USA Today Editorial: When the Immigration Debate Loses All Sense of Proportion

First a disclaimer: The USA Today editorial board does not agree with FAIR on immigration policies, and that’s okay. Nowadays, people are far too quick to demonize those who hold opinions that are different from their own. FAIR respects the right of people or editorial boards to be wrong.

Second, USA Today’s editorial board frequently invites FAIR to provide an opposing viewpoint when they run editorials on immigration matters, as they did in the January 24 edition of the paper. We appreciate that.

The point-counterpoint in the January 24 edition centered on an individual illegal alien whose story was recounted in a lengthy New Yorker article. A woman, identified only as Laura S., had come to the United States to get away from an abusive ex-husband. She was eventually deported back to Mexico. Tragically – and no one discounts the fact that it was a tragedy – Laura S. was killed by her ex.

FAIR contends that it was a consequence of Mexico’s callous neglect of its own citizens and its corrupt and failed justice system, and that the United States cannot reasonably be expected to provide protection to everyone in a dysfunctional personal relationship who lives in a country with a failed justice system.

USA Today argues that Laura’s death was a consequence of our decision to deport her – a weak argument, in our opinion, but not inherently objectionable. But then, their editorial veered from mere flawed logic to hyperbole. “Some argue that country-of-origin authorities — and not the United States — bear responsibility for these lost lives. Tell that to the hundreds of thousands of Jewish asylum seekers, turned away by America during the 1930s and 1940s, who perished in Nazi concentration camps,” states the editorial.

Comparisons to the Holocaust are bandied about all too casually and this is no exception. European Jews who were seeking asylum in the United States in the 1930s and 1940s were victims of religiously-motivated political persecution at the hands of an evil regime in Germany. By the 1940s, the political persecution had morphed into the largest genocide the world has ever witnessed. There is no valid analogy between a genocidal regime and an abusive spouse who could have been dealt with if the Mexican justice system had actually given a damn.

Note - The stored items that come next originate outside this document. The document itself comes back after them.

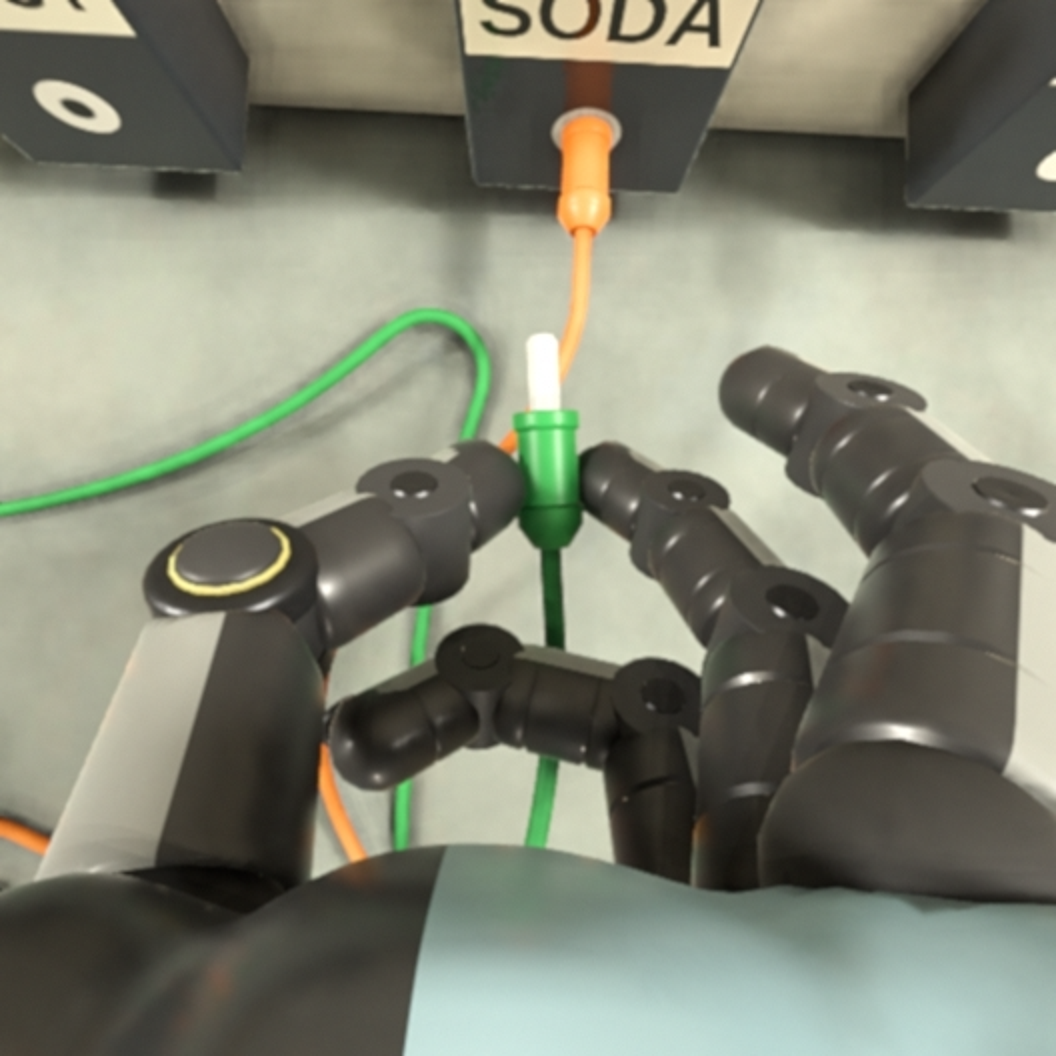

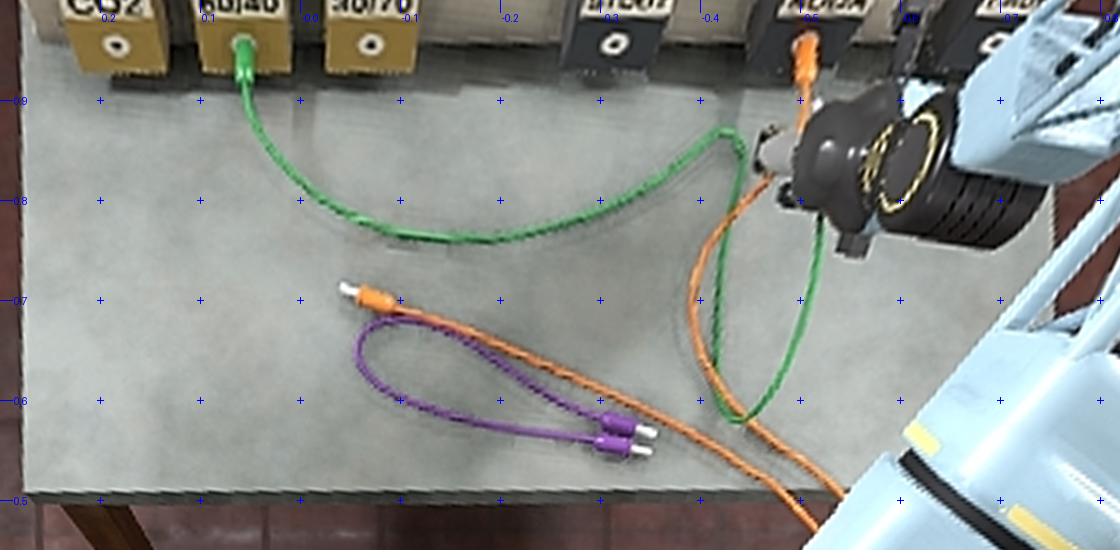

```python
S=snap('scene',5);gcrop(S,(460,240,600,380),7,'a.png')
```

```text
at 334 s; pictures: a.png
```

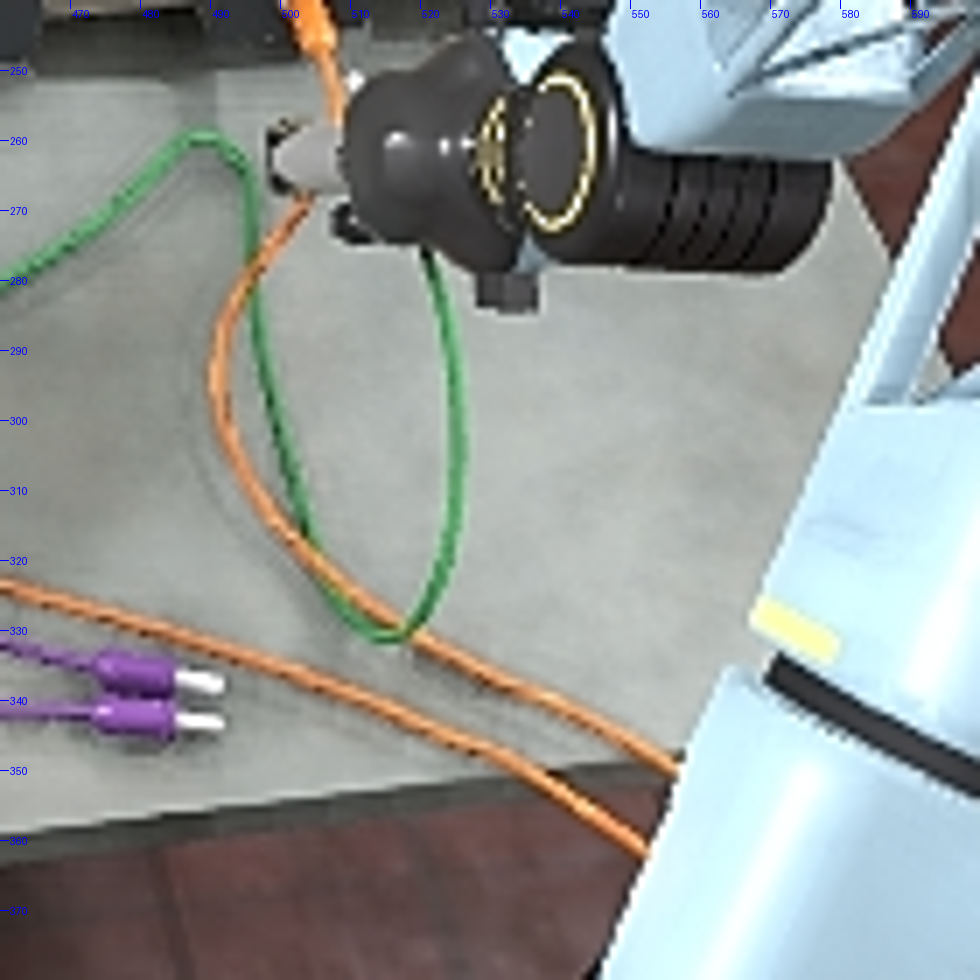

While it is impossible to entirely exclude emotions from political debates, it is all too easy to exclude ration. Whatever the issue, we would all do well to distinguish between opinions with which we disagree and those that are legitimately reprehensible. Likewise, no matter how passionately we feel about a particular issue, we would be wise to avoid mindless hyperbole in making our case.

About Author


Ira joined the Federation for American Immigration Reform (FAIR) in 1986 with experience as a journalist, professor of journalism, special assistant to Gov. Richard Lamm (Colorado), and press secretary of the House Defense Appropriations Subcommittee. His columns have appeared in National Review, LA Times, NY Times, Washington Post, Newsweek, and more. He is an experienced TV and radio commentator.


  1. avatar

    One thing that is being ignored is the fact that these people return to the same neighborhoods and towns which they claim to be unsafe. Because that apparently is one of the questions that judges ask when considering asylum, whether they moved elsewhere in their home country to escape danger. If one were to live in one of the violence ridden parts of Chicago, one should move. It may be difficult but why would you stay in that environment.

    Mexico complains that it’s drug addicts in the US who are fueling the grip that the drug cartels hold on that country, and all the chaos that ensues from that. Ok, fine. But you would think that they would WANT a wall or double layer fence to control the movement of drugs across the border. It would benefit both countries. The answer seems obvious. The cartels don’t want a barrier and the Mexican government fights against having one. Make a choice and decide which side you are on. And that would also include the American politicians who oppose a barrier.

  2. avatar

    One must compare oranges to oranges, not huge boulders (Holocaust) to peanuts (tragic loss of a single life due to Mexican disregard for justice). Another HUGE difference here is that Mexicans live in a free democratic society, having the ability to vote out/replace any undesirable elements of the government as is done in Canada. The Jews back then had NO SUCH option! If the Mexicans don’t care to roll up their sleeves, get busy and reform their country to mirror our way of life, WHY the heck should I care?

  3. avatar

    USA Today forgets who’s policies led to the refusal of the Jewish people attempting to escape the Holocaust. It was a very progressive democratic administration that made that decision. One led by a hero to the progressive left, FDR.

    I agree, Linda S’s murder is a tragedy, but not one born by the taxpayers of the United States. Fault of her death lies with the corrupt government and judicial system of that place south of our southern border. If not for the governmental corruption and rampant crime that create the economic turmoil causing the abject poverty there, Mexican citizens wouldn’t be streaming across the border.

    • avatar

      The sad thing is that here in California there is a huge percentage that are criminals in both countries and we don’t need more gang members and out and out criminals here. We have enough of our own to deal with.